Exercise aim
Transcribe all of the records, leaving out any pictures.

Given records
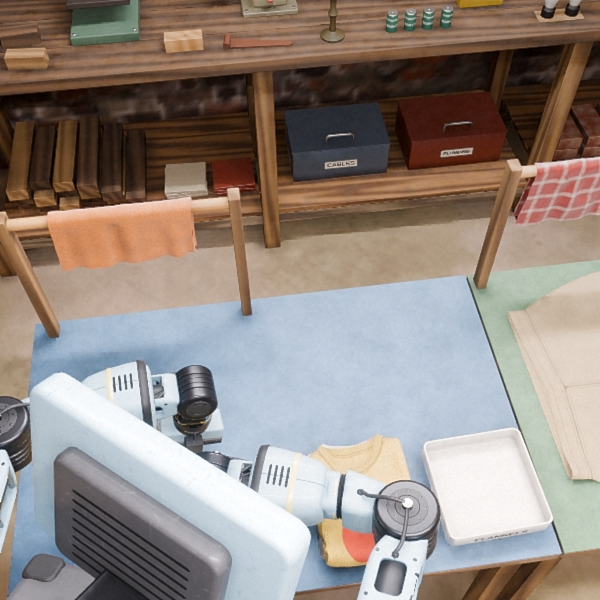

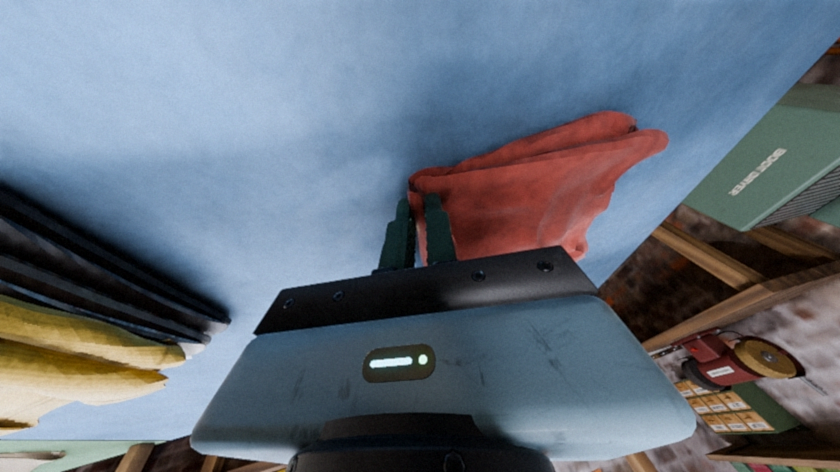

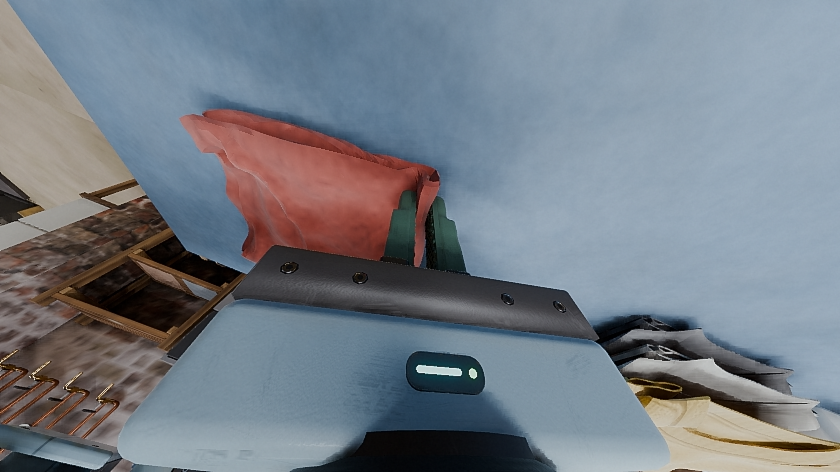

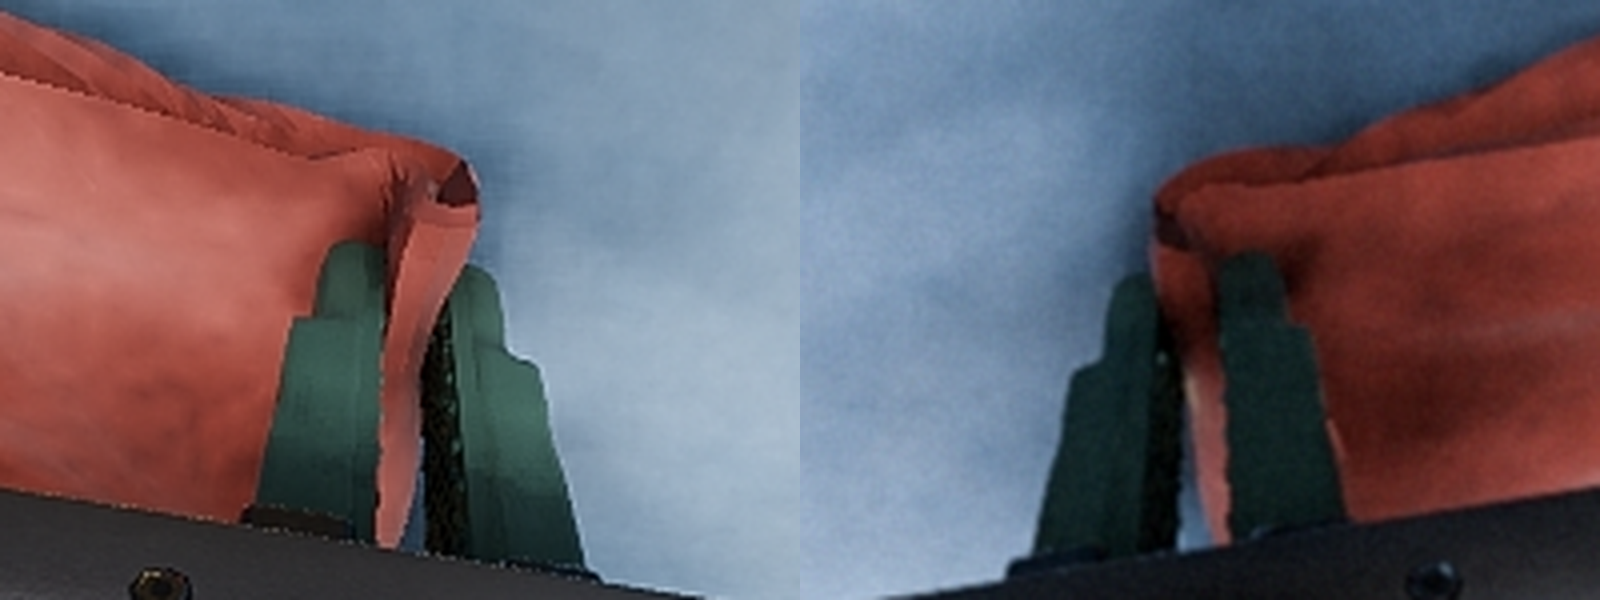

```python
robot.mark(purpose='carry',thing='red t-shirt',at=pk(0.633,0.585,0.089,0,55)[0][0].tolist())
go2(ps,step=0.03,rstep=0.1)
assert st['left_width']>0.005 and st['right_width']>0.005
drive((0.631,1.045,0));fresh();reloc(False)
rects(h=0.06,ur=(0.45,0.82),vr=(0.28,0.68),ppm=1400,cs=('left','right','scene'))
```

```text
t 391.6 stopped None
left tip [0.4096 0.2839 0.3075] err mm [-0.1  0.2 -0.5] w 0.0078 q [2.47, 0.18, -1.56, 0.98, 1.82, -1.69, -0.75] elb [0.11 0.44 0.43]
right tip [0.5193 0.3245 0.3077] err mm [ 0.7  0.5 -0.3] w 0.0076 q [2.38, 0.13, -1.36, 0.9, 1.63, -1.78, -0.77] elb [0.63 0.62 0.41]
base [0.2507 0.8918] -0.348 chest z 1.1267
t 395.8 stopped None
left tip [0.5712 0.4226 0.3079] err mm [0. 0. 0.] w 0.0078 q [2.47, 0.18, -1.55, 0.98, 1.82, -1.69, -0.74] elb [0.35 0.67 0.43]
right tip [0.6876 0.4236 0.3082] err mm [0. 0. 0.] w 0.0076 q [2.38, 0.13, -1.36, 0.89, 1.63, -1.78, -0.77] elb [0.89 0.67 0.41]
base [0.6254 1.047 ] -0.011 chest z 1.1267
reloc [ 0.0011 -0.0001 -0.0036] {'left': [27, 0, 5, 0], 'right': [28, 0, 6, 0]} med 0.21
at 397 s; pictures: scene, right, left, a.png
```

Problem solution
```python
robot.mark(purpose='carry',thing='red t-shirt',at=pk(0.633,0.585,0.089,0,55)[0][0].tolist())
go2(ps,step=0.03,rstep=0.1)
assert st['left_width']>0.005 and st['right_width']>0.005
drive((0.631,1.045,0));fresh();reloc(False)
rects(h=0.06,ur=(0.45,0.82),vr=(0.28,0.68),ppm=1400,cs=('left','right','scene'))
```

```text
t 391.6 stopped None
left tip [0.4096 0.2839 0.3075] err mm [-0.1  0.2 -0.5] w 0.0078 q [2.47, 0.18, -1.56, 0.98, 1.82, -1.69, -0.75] elb [0.11 0.44 0.43]
right tip [0.5193 0.3245 0.3077] err mm [ 0.7  0.5 -0.3] w 0.0076 q [2.38, 0.13, -1.36, 0.9, 1.63, -1.78, -0.77] elb [0.63 0.62 0.41]
base [0.2507 0.8918] -0.348 chest z 1.1267
t 395.8 stopped None
left tip [0.5712 0.4226 0.3079] err mm [0. 0. 0.] w 0.0078 q [2.47, 0.18, -1.55, 0.98, 1.82, -1.69, -0.74] elb [0.35 0.67 0.43]
right tip [0.6876 0.4236 0.3082] err mm [0. 0. 0.] w 0.0076 q [2.38, 0.13, -1.36, 0.89, 1.63, -1.78, -0.77] elb [0.89 0.67 0.41]
base [0.6254 1.047 ] -0.011 chest z 1.1267
reloc [ 0.0011 -0.0001 -0.0036] {'left': [27, 0, 5, 0], 'right': [28, 0, 6, 0]} med 0.21
at 397 s; pictures: scene, right, left, a.png
```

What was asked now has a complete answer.